Friday, November 19, 2010

Friday Show and Tell (Volume Three)

It was pretty exciting to wake up this morning and see this in my inbox. Katie Allen from The Bookseller interviewed me last week and I'm delighted that she managed to shape my ramblings into this article. Thank you so much, Katie!


Click to embiggen, or go here to read it online.

I was going to press on with another chapter revision today, as I'm making such good progress. Instead, however, I have decided to stop, take a breather, and go over everything I have written so far. I am going to finish off one scene, but otherwise I think it's going to be more valuable to take stock of where I've been before I go roaring off into the sunset to finish revising the final quarter of the book. We'll see.

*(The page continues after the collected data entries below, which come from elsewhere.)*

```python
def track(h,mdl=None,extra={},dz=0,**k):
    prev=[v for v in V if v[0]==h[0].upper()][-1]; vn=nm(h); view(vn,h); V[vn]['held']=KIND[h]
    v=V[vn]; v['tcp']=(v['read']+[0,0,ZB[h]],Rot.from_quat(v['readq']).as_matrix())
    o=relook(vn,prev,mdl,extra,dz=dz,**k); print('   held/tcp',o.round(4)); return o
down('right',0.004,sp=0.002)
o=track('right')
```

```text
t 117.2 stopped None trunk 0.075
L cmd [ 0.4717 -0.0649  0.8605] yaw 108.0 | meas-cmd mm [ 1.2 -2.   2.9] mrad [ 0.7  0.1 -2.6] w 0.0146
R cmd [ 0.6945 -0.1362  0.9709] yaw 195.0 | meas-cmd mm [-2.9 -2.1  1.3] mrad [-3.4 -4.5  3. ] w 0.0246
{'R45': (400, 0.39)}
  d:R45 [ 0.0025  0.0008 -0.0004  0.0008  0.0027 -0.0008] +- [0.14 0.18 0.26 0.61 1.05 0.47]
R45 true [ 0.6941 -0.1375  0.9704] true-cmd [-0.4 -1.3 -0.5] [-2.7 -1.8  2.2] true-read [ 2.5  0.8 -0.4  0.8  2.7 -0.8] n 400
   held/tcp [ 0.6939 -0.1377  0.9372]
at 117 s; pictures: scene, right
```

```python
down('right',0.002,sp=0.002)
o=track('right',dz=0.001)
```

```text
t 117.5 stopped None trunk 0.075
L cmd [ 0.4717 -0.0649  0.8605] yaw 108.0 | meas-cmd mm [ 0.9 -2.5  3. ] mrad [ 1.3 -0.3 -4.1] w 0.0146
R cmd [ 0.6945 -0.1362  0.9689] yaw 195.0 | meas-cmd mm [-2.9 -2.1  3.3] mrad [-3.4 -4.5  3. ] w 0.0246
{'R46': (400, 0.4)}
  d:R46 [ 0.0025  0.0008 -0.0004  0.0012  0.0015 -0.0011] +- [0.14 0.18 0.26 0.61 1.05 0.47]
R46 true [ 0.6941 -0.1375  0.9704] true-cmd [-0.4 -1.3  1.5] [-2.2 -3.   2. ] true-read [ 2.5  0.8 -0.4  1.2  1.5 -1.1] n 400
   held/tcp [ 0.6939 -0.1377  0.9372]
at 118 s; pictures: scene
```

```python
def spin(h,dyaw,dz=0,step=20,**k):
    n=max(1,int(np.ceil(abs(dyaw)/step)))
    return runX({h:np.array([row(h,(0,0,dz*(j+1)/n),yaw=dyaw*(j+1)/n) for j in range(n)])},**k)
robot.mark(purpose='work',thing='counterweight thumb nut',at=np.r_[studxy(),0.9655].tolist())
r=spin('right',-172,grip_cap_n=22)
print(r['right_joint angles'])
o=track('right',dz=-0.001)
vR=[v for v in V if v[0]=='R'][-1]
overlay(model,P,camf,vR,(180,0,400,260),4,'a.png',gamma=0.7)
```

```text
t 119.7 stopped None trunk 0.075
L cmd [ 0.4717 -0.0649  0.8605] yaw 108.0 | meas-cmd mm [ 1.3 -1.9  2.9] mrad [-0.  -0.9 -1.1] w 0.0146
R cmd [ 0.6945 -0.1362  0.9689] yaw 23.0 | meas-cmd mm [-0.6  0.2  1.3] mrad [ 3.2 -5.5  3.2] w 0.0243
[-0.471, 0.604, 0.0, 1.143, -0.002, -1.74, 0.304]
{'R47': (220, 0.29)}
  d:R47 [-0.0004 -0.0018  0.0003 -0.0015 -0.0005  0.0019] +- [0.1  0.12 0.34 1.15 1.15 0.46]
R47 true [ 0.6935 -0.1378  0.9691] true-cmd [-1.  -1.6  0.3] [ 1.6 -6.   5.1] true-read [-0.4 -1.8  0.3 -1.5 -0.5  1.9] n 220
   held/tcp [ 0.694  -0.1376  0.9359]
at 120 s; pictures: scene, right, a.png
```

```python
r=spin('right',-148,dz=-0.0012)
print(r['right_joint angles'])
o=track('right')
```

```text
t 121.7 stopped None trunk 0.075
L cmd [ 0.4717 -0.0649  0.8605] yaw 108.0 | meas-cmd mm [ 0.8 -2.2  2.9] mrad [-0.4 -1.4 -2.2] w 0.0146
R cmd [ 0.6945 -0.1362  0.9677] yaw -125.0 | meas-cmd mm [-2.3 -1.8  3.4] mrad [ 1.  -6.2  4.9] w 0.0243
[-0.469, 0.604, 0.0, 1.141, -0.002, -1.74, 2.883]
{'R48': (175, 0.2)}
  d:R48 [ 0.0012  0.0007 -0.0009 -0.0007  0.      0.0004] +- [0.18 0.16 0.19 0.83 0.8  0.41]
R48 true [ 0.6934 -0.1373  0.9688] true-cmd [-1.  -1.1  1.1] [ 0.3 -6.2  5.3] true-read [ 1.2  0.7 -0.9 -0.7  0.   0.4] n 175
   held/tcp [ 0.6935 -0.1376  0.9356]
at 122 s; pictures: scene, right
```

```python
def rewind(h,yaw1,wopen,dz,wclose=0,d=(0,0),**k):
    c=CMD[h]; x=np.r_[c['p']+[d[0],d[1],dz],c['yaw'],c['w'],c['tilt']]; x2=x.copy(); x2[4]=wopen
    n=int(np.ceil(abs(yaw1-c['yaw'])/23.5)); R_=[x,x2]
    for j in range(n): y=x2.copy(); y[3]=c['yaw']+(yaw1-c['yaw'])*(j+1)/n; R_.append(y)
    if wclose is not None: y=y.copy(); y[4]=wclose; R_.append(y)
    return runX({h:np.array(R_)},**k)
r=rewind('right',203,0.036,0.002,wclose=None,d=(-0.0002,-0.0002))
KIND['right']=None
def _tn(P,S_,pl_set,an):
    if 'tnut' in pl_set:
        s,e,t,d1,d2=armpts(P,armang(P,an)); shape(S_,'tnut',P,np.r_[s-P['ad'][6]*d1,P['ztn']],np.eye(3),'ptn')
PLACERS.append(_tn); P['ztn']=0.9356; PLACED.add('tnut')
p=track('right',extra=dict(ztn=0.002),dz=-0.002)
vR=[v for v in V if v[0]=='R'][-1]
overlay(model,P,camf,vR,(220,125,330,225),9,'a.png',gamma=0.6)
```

These words from Sara of Orchids in Buttonholes struck a chord with me this week:
"As my characters plod along, unaware of what’s next, I sort of envy them. Because I know what comes next for me and this novel of mine – revision, research, editing, rewriting a paragraph fifteen times, beating into submission a conversation between two characters, rethinking and reworking and tearing it all apart to build it back up again (and again).

I love that part of it – I really do – I just don’t want to think about it right now; I don’t want to get ahead of myself and imagine editing my words before they’re even written, or imagine the end of this month before I’m there. I do that often, with work and with life, and whenever I think about my “what nexts,” I remove myself from where I am right now.

And when that happens, I’m no longer entirely present for the scene and the sentence and the phrase I’m writing at the moment. I start to think about what I haven’t done yet, what I should have done, what I needed to do and will need to do. Instead of praising myself for getting this far, however far it is, I overwhelm myself. And I’m not even nearly there yet."
I'm guilty of this, too. I try to take my work day by day, without thinking too far ahead, to avoid that overwhelmed feeling - it reminds me of rock climbing, in that it's better to concentrate on reaching the next hold and solving the immediate problem rather than looking up at the full height of the rock face.

How are your Nanowrimo projects going? Are you happy with your progress?